ABBAファンの私は、QUEENのサウンドをあえて聴きいていなくても自然に脳裏に刻まれている世代です。
映画ボヘミアンラプソディーを観て全ての曲がフラッシュバックするのは、その時代の日本がQUEEN にドップリ浸かっていたのでしょうね。(妻曰く、スタンドから合唱が始まったシーンは日本やなと・・・発音が・・・・)
映画のラストシーンで涙する自分。
何故だか自分でも理解できませんでした。
何故涙したのか理由を探すのに、映画館を出て、トイレに行って、併設スーパーで妻が買い物をしている後をついて歩いていても理由がわからなかった。
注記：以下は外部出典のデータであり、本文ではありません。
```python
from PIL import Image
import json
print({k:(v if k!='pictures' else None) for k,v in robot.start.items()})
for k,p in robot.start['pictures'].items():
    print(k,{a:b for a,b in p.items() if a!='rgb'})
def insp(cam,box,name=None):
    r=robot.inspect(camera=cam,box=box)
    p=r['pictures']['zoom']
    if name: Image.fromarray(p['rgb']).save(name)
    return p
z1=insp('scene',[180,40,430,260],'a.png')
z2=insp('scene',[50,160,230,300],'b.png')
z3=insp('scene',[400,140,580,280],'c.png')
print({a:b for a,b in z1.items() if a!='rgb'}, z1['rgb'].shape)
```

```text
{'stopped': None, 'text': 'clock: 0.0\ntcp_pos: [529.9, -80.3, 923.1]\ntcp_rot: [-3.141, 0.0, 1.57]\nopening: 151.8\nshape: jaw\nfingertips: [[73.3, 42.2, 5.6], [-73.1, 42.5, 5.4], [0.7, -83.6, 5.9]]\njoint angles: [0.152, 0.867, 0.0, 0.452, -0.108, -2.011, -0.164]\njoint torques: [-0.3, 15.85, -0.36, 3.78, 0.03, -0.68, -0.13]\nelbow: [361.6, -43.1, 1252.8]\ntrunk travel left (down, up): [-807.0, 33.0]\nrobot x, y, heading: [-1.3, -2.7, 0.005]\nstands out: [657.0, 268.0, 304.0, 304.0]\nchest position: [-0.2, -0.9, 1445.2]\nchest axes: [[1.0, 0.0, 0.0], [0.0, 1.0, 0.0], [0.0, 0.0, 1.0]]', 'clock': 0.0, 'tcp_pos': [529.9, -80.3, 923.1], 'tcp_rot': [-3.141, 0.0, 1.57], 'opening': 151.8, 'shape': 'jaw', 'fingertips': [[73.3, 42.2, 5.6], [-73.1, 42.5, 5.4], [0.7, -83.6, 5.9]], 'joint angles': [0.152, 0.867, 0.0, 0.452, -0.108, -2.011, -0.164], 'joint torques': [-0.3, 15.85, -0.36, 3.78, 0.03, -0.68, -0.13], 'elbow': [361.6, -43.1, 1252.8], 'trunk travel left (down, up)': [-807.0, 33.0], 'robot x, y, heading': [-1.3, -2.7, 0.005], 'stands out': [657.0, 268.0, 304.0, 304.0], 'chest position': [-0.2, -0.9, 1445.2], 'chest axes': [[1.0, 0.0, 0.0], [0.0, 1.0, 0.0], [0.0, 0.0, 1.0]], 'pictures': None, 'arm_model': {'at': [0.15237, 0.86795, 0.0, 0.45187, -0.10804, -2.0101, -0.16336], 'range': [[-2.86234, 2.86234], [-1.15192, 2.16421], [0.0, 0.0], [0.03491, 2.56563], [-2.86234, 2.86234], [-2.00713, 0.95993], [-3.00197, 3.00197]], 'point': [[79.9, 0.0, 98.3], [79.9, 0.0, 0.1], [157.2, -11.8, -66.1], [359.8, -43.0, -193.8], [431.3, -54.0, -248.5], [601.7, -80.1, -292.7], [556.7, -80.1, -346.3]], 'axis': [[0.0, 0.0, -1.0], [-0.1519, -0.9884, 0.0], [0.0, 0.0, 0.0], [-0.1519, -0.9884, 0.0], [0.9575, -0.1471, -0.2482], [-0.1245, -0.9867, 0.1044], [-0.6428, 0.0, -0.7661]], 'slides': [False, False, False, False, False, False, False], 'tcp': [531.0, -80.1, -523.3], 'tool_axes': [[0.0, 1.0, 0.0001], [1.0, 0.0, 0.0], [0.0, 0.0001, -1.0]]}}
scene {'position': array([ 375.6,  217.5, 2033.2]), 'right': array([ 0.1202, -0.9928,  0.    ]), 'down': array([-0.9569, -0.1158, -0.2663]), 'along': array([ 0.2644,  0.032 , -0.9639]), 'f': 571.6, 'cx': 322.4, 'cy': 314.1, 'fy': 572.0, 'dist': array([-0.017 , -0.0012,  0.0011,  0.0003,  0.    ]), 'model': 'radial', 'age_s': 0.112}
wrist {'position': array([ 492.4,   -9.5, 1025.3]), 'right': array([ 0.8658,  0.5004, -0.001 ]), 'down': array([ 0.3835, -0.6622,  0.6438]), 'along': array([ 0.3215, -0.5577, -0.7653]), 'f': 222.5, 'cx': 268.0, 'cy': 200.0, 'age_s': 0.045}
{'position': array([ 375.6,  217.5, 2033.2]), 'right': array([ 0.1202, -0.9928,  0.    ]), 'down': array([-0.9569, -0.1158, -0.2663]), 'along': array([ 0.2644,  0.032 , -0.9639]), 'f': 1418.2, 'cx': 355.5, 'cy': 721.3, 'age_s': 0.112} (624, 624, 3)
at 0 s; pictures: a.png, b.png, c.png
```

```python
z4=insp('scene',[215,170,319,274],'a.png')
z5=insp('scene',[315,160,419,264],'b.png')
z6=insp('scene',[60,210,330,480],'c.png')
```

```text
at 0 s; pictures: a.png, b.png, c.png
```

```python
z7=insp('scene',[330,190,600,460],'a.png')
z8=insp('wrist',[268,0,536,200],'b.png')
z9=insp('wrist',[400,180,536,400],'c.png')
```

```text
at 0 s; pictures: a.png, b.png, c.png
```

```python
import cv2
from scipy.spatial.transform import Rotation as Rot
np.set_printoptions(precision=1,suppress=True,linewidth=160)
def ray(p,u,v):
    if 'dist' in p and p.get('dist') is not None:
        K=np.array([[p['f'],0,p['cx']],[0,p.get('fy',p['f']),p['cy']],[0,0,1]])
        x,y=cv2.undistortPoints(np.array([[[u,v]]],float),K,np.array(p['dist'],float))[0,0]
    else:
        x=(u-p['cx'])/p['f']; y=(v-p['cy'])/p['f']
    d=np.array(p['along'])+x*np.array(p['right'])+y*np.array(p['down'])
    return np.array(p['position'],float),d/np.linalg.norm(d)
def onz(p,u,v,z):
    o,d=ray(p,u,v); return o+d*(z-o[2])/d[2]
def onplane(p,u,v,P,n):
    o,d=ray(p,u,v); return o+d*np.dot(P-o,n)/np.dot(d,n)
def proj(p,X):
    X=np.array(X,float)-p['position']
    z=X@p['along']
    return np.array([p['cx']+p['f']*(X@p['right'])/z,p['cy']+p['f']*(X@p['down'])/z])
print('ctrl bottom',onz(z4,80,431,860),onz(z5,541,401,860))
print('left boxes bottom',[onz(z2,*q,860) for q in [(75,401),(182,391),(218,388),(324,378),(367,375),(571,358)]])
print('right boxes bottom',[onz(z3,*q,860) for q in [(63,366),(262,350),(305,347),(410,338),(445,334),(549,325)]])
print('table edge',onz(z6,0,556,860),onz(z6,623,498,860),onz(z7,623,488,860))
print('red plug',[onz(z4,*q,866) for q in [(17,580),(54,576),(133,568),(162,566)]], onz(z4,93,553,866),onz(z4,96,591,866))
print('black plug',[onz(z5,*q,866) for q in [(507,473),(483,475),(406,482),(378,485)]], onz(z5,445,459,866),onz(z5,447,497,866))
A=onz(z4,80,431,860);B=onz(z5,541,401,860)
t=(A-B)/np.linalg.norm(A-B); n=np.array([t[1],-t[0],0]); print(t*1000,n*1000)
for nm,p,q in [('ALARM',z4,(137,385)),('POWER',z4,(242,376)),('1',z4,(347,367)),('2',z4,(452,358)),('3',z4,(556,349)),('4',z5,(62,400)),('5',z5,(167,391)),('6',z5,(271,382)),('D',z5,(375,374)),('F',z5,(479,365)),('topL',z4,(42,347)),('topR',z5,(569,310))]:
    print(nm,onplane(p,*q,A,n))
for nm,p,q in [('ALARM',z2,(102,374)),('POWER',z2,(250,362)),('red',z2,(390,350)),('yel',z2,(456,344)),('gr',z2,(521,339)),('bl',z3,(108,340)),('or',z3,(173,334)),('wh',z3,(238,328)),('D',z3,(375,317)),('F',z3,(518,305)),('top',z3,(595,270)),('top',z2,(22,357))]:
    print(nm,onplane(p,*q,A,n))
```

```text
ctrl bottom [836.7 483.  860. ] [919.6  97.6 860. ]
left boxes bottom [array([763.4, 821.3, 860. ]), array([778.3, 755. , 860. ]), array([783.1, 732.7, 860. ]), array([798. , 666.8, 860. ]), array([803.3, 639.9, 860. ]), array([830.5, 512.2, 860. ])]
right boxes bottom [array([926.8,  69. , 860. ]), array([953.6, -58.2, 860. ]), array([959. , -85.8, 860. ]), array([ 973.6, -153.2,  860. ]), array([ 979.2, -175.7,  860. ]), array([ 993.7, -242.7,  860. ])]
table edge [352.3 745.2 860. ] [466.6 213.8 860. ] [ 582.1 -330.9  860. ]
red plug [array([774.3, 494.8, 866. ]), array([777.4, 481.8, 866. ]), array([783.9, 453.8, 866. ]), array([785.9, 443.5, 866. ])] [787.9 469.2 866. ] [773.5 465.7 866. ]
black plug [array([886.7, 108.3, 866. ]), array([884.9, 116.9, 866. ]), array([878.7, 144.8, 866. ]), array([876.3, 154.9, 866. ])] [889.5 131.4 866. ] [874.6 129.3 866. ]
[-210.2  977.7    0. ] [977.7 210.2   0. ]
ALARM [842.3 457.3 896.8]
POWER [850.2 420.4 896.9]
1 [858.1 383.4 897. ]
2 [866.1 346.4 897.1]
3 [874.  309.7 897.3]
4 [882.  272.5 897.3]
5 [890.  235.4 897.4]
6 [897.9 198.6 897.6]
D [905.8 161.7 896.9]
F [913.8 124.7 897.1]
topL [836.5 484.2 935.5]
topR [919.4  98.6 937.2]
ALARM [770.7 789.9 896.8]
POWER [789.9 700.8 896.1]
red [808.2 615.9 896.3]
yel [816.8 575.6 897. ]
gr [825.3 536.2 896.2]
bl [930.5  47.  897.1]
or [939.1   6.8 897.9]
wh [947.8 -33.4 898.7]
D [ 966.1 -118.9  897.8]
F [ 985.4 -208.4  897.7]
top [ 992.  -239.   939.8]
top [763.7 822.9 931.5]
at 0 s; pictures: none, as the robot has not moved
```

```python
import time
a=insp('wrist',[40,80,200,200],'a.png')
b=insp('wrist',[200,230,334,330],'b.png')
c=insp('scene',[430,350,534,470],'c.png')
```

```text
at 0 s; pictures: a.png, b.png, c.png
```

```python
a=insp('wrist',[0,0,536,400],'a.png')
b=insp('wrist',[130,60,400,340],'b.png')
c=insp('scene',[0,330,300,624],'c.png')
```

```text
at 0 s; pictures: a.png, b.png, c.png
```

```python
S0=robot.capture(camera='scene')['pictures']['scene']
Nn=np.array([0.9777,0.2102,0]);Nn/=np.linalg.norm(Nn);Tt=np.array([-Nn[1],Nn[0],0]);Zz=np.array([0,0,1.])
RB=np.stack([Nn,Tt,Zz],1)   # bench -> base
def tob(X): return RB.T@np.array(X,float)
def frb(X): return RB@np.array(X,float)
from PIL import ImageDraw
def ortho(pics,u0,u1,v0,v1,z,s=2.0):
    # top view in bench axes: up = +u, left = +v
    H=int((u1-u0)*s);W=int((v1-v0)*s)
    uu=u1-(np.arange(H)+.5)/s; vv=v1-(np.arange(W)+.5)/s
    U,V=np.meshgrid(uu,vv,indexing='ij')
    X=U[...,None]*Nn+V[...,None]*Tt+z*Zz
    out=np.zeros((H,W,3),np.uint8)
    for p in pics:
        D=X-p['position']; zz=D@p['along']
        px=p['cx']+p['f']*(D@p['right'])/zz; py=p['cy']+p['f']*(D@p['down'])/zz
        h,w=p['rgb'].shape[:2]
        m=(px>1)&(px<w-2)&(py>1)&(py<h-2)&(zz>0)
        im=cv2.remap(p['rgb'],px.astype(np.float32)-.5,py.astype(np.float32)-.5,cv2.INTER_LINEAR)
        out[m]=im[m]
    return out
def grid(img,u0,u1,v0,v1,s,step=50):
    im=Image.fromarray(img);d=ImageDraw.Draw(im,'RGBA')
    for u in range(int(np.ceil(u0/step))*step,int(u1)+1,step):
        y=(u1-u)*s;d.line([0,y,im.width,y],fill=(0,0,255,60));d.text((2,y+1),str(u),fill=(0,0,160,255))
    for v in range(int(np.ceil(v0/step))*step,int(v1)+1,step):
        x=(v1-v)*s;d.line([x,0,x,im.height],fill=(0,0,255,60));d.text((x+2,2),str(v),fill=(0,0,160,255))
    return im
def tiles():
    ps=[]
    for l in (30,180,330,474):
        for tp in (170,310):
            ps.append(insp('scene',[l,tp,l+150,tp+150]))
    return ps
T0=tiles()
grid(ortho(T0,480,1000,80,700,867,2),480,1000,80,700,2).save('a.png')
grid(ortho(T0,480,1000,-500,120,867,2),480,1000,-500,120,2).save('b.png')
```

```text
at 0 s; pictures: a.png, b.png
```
親子の感情? 友人との隔壁? カミングアウト? エイズ?
ストーリーを思い返して自分なりに分析してみても分からなかったのですが、帰りの車の中でふとあの歌声が蘇った時気が付きました。
感動したのは、フレディーマーキュリーの歌声そのものだと気付いたのです。
劇中のフレディー演じるラミ・マレックは細かなところまでフレディーを再現していましたが、流石に歌声は本物であるQUEENのマスターテープを利用したとネットに書いてありました。
私はフレディーマーキュリーの歌声そのものに感動していたのでした。
それでも、Liveでもなく当時のマスターテープでそこまで心揺るがせられる事が出来るのかが不思議でなりません。
最近のデジタル技術が凄いのか、映画そのものの作りが素晴らしいのか。
結果的に私の心が揺らいだのは彼の響きが、デジタル技術を通じてアナログの私のココロを揺すった様に思います。
感動するにはLiveの情報量が絶対不可欠である事、それが持論でしたが今回覆されました。
ただし、ただのデジタル技術ではなく、やはりフレディーマーキュリーの歌声のなかに感動させる情報がデジタルデータに含まれているはずです。
私はその中でフレディーマーキュリーの歌声から懐の深さを感じ取りました。
懐が深いとは、一般的に心が広いとか包容力とか書かれていますが、そのような抽象的なことではなく身体的特徴としての許容範囲の広さだと理解しています。
(身体的許容範囲が広いから心の広さに繋がる事は、武道論でよくある精神論すり替えの様に思う。)
この身体的許容範囲の広さを創る方法として“武”の稽古が日本で発展した経緯があると理解し、現代西洋医学における身体運動学的関節可動域の拡大とは、似て非なるものなのです。
いくら関節可動域が広がっても、いくらリーチが有利でも懐の深い状態にはならないはずです。
懐(ふところ)とは、衣服の胸の辺りの内側の部分である。Wikipedia
懐が深いとは、その胸の辺りの内側の部分が身体の奥底に潜んでいる、そんなイメージになるのでしょうか?
格闘技にせよ楽器演奏にせよ腕を使う時は、身体のより多くの部分を作用させた方が有利に事が運ぶわけですが、腕を使っているだけでは、腕の長さが長いであるとか、腕の力が強いであるとかの評価が優位になり、目に見えた部分だけがクローズアップされます。
しかし、腕を使うだけでなく懐を使う事で目には見えないところで腕を操作すれば腕の可能性が格段に広がります。
その懐が深ければ深いほど、目には見えない未知の力がより発揮され、よりポテンシャルが秘められていることになります。
古武術では腕の操作を腕で行わず、懐で行う事が常套となります。(今だ発展途上中)
ですから動作がわかりずらいので、相手に対して有利になるのす。
ただ、解剖的に懐を示すところはなく、強いて挙げれば胸部、胸郭になるのですが、その部分は呼吸運動で多少上下し広がる程度の認識が現代の常識です。
しかし、いにしえの武人は現代の常識を覆す胸の操作を行い、信じられない動きを創り上げ、そしてそれが日本語に残されてきたのです。
実態がほぼ消滅して言葉だけが残る現状では、本当の意味がすり替わることも致し方ありません。
そんな言葉に、全く似つかわしくないフレディーマーキュリーが何故懐が深いのか?
それは、身体の奥底、胸の奥底を響かせて歌っているからです。
うわべではない深い深い、普通ではたどり着けない深い所で歌っていると、深い所で受け取る事ができるのではないでしょうか。